Myopia, or nearsightedness — when objects far away appear blurry — is one of the most common vision conditions in the world. It’s also the most common vision problem among children and teens, and some Lurie Children’s pediatric eye experts say they’re seeing more of the condition in children in the last two years.
Children and teens are spending more time focusing up close for extended period without breaks which can accelerate myopia progression, said Dr. Magdalena Stec, a pediatric optometrist at Lurie Children’s Division of Ophthalmology who co-runs the hospital’s Myopia Clinic with optometrist Dr. Noreen Shaikh.
While typically correctable with glasses or contact lenses, myopia left to progress can lead to high or severe myopia which increases the risk of vision threatening complications. While not reversible, today there are more options than ever that help slow the progression of myopia.
Read more below for answers to common questions about myopia answered by Drs. Stec and Shaikh.
Noreen Shaikh, OD: Myopia is another word for nearsightedness, a condition in which you can see items close to you clearly, but things far away appear blurry.
It is very common. It affects about 1 in 3 people in the world. Statisticians predict myopia will affect five billion people by 2050.
Magdalena Stec, OD: Myopia occurs when an eyeball grows too long, and it causes the light rays to bend incorrectly. Two primary factors contribute to the onset of myopia – genetics and environment. Children with parents who both have myopia are six times more likely to experience it. The genetic component is largely unpreventable. Environmental factors can impact the severity of myopia as well. Near work activities that require a short working distance, such as reading, homework, video games and using a tablet or smartphone, without frequent breaks in focusing (looking away) – can lead to the onset or progression of myopia. Therefore, following healthy near vision hygiene is critical and we encourage it. We also encourage spending time outdoors as research shows that natural light promotes less eyeball growth. We recommend 1-2 hours of outdoor time each day.
Dr. Shaikh: It depends on the child.
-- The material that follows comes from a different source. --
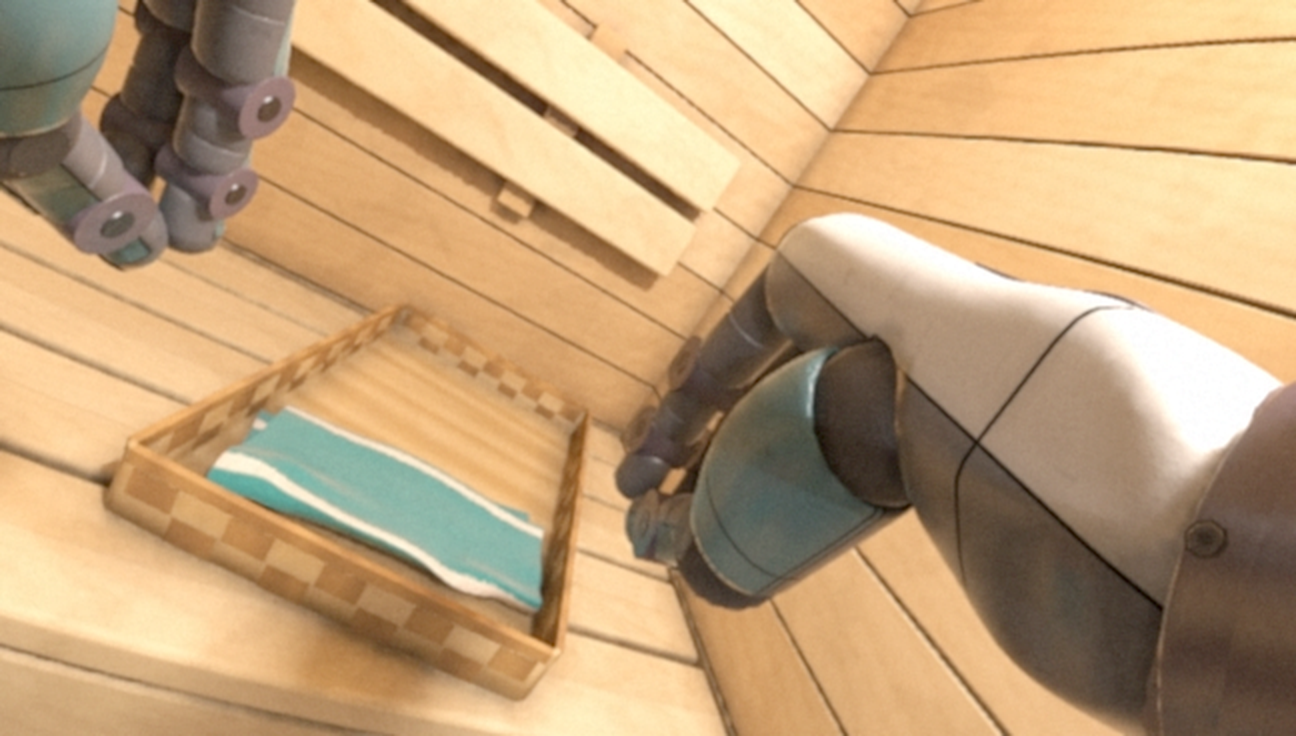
It can be present in infancy, though it most often appears between ages 6 and 12, when the eye, like the child, is growing at a faster rate.
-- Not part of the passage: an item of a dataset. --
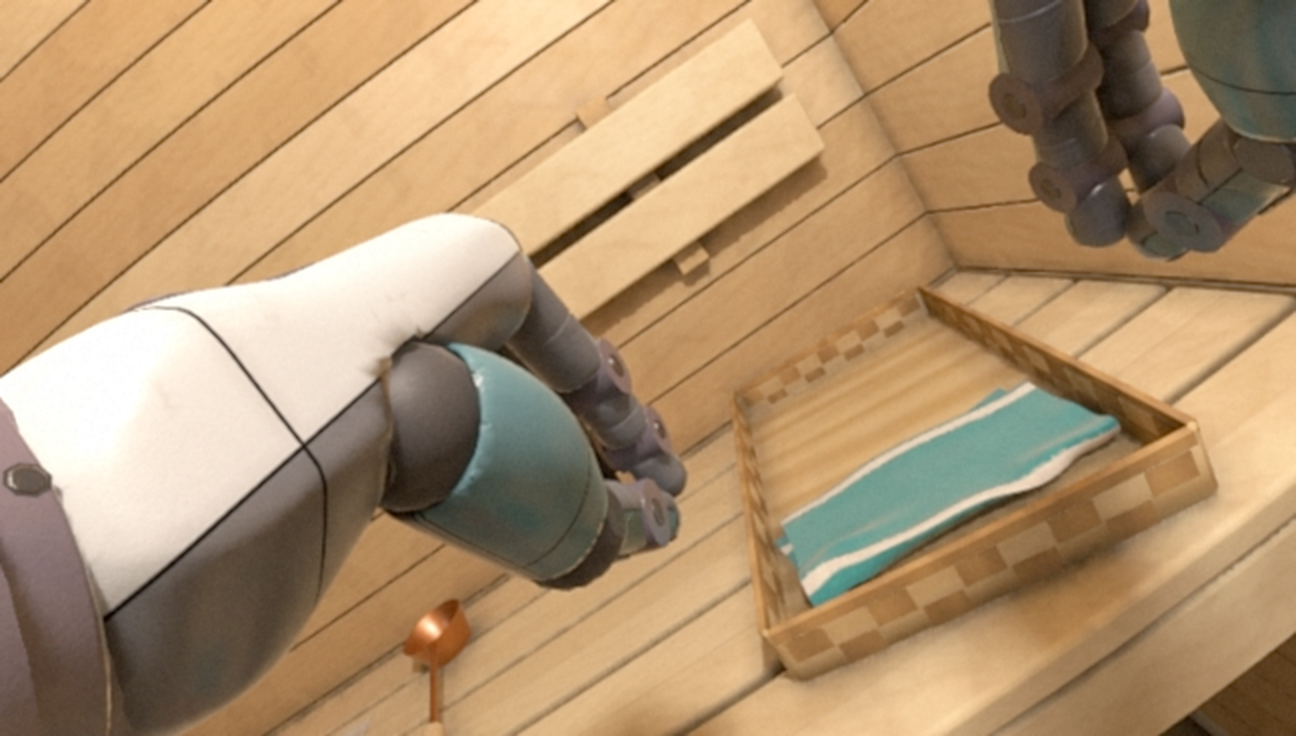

Dr. Stec: We recommend a comprehensive dilated eye exam with an eyecare specialist before preschool. If there is a family history of eye problems or an abnormal vision screening, the child should be seen sooner.
The dilating eye drops are a particularly important aspect of a pediatric eye exam.
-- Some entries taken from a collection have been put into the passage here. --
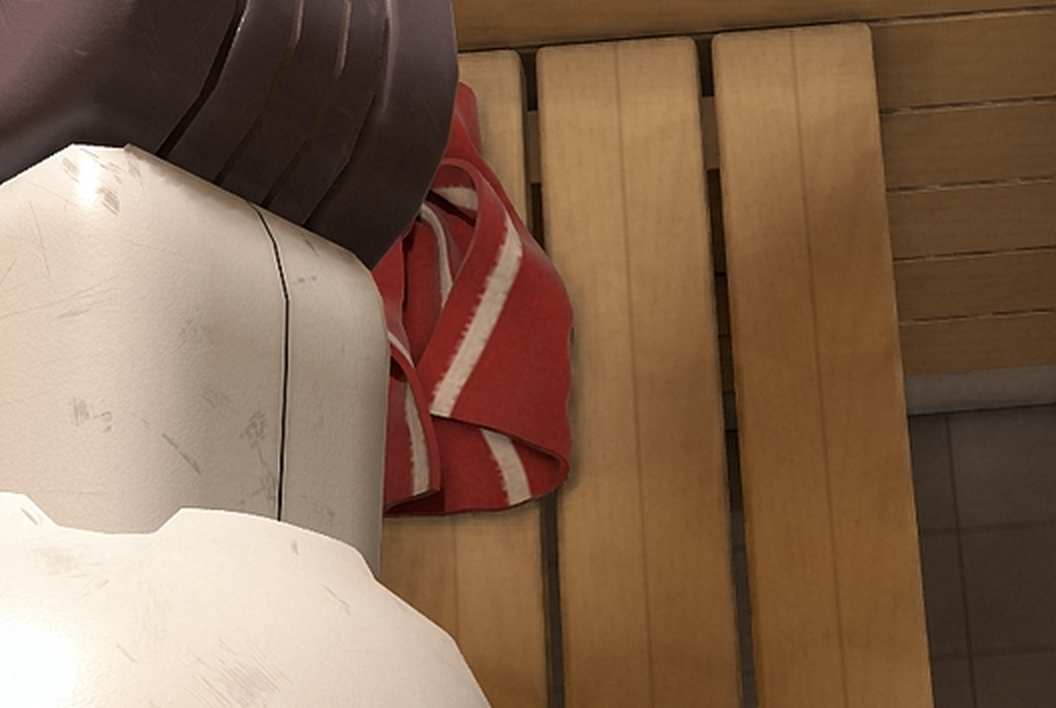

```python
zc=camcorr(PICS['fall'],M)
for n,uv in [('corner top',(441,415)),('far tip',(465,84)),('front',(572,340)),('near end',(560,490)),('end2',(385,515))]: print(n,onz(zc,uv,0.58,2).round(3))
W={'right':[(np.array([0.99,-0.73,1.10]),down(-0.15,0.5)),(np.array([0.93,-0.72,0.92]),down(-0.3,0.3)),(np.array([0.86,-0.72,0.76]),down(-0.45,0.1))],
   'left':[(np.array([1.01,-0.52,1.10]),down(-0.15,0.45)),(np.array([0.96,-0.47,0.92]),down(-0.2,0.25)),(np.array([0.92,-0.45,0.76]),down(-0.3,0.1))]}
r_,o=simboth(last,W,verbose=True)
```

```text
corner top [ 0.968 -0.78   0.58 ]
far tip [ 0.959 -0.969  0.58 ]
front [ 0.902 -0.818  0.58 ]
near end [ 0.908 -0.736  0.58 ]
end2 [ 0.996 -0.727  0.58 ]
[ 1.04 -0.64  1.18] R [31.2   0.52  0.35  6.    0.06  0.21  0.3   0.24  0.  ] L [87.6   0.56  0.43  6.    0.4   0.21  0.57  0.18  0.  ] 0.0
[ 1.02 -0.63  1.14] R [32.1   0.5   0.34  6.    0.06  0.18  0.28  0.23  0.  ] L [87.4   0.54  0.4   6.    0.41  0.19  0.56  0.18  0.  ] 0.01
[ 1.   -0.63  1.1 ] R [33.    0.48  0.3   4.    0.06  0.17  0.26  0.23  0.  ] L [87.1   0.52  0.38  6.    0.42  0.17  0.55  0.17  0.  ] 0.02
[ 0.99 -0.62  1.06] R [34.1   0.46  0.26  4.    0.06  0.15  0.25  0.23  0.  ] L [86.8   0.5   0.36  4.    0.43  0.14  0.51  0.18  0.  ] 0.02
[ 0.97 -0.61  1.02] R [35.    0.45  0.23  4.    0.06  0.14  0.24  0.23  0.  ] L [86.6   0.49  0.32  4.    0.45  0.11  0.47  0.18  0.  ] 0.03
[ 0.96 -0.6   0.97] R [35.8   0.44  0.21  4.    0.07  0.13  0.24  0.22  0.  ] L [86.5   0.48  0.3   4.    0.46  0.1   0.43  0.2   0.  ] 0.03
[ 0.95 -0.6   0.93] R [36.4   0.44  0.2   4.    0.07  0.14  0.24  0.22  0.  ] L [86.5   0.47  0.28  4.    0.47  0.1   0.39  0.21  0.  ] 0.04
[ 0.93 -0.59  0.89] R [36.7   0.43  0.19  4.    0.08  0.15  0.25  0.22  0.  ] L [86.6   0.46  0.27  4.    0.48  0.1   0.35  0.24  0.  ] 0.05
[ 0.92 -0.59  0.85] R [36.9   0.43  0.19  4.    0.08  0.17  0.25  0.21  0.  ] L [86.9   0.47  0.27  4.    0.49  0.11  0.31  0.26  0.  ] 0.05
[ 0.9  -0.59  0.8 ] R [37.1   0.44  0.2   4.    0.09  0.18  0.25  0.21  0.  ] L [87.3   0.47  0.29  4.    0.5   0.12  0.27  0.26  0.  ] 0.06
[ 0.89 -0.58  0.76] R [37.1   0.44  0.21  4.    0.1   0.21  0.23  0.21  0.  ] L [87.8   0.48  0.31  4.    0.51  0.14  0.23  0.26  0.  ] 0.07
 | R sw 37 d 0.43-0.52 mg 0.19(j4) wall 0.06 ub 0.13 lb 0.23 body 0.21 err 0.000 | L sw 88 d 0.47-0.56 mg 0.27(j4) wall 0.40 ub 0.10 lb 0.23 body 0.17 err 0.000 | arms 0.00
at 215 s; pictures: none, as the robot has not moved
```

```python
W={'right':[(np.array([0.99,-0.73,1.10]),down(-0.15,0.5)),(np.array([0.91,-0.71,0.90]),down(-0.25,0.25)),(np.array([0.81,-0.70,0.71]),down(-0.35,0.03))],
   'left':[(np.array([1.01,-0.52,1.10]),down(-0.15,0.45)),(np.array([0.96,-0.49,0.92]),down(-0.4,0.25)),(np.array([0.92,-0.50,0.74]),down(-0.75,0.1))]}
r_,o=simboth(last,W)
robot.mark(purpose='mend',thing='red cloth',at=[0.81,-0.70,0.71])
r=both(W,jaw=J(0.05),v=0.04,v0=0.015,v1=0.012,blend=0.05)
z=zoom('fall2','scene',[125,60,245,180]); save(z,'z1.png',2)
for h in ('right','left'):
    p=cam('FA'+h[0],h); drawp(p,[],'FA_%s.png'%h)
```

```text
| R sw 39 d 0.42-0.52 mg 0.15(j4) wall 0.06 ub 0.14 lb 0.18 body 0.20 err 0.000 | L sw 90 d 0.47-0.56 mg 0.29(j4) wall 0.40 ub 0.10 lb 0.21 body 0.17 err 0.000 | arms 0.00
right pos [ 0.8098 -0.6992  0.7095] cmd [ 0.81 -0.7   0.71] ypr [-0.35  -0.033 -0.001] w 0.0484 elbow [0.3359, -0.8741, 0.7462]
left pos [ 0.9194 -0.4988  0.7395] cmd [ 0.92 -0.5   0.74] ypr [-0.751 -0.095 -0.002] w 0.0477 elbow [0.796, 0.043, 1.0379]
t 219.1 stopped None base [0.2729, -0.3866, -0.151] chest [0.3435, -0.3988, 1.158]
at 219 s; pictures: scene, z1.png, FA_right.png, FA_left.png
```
Dilation allows us to see the health of the structures in the back of the eye. It also relaxes the focusing system, so that we can use lights and lenses to determine the glasses prescription. Without dilation, children’s focusing system fluctuates, making it impossible to determine an accurate prescription. Our teams are trained in to work with children to make the dilation experience as comfortable as possible for them.
Dr. Shaikh: Spending a lot of time on screens increase the severity of myopia. But there are ways to have screen time safely. Take frequent breaks by following the 20-20-20 rule. After every 20 minutes (of near work or screen time), look 20 feet away for 20 seconds Sitting next to a window when doing near work helps facilitate the 20-20-20 rule, and the outdoor lighting offers exposure to beneficial natural light. Another “screen hygiene” best practice is to ensure a child’s computer or tablet is about an adult arm’s length away from their face. Read other screen hygiene tips here.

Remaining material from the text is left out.